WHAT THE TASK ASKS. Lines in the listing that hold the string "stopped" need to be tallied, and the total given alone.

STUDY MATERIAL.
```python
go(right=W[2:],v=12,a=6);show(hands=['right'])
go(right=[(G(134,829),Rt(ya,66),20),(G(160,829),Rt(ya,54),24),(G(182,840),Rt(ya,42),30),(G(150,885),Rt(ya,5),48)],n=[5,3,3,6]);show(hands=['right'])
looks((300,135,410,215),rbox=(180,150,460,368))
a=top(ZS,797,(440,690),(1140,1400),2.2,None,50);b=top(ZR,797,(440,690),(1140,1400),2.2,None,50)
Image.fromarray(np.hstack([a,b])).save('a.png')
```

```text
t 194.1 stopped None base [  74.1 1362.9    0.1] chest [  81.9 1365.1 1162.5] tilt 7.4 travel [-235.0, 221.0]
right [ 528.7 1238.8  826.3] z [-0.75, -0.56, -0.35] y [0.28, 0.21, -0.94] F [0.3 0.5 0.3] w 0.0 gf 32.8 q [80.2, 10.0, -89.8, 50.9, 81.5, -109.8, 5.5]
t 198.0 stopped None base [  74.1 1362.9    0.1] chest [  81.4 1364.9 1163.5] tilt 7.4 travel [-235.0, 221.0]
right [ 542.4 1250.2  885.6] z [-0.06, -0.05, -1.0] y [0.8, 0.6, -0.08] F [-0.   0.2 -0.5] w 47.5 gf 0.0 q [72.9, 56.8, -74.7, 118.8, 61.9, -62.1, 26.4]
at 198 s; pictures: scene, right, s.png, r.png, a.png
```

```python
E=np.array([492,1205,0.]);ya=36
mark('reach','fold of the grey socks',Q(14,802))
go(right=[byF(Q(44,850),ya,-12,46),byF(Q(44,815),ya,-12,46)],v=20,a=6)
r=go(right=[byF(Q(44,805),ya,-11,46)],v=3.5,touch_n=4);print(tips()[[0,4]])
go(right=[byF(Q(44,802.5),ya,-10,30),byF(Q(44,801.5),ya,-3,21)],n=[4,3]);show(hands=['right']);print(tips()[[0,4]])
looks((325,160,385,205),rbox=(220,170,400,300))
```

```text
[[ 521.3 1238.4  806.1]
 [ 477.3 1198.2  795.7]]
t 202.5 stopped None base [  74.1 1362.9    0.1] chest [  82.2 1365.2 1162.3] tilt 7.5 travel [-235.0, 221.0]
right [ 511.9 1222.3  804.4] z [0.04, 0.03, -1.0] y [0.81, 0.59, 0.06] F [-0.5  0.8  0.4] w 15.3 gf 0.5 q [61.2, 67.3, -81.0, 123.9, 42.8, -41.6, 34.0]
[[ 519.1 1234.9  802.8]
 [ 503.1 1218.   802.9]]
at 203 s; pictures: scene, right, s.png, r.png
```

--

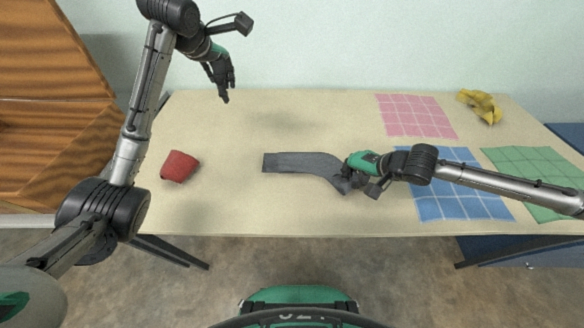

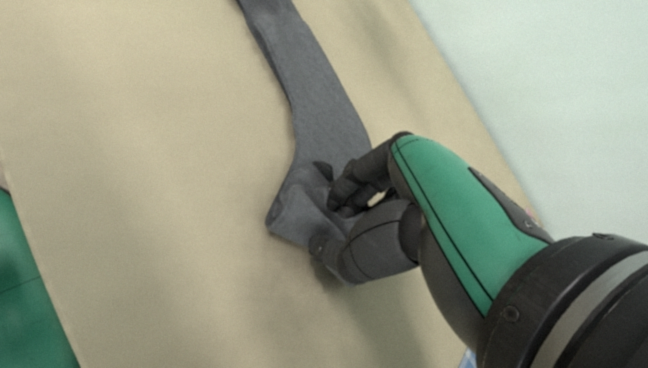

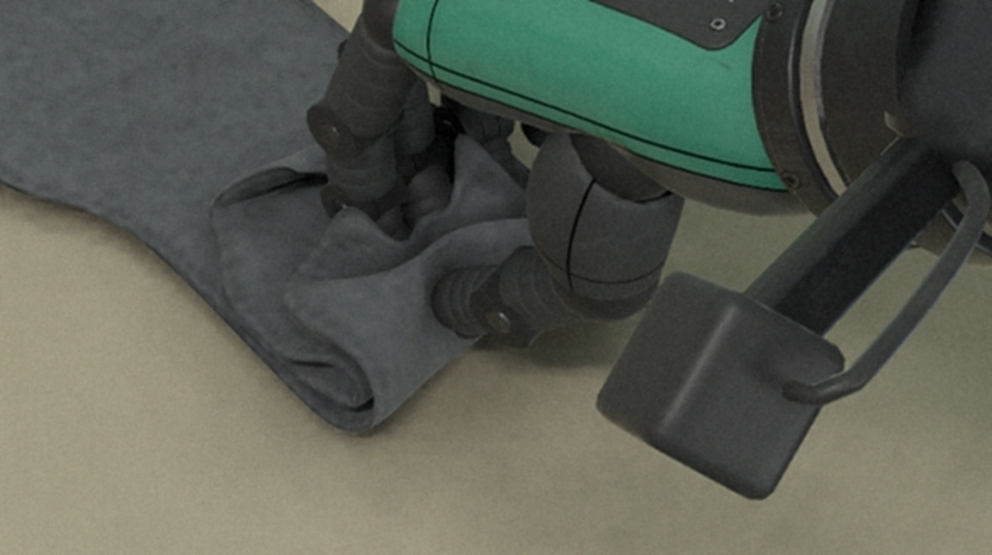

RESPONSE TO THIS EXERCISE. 3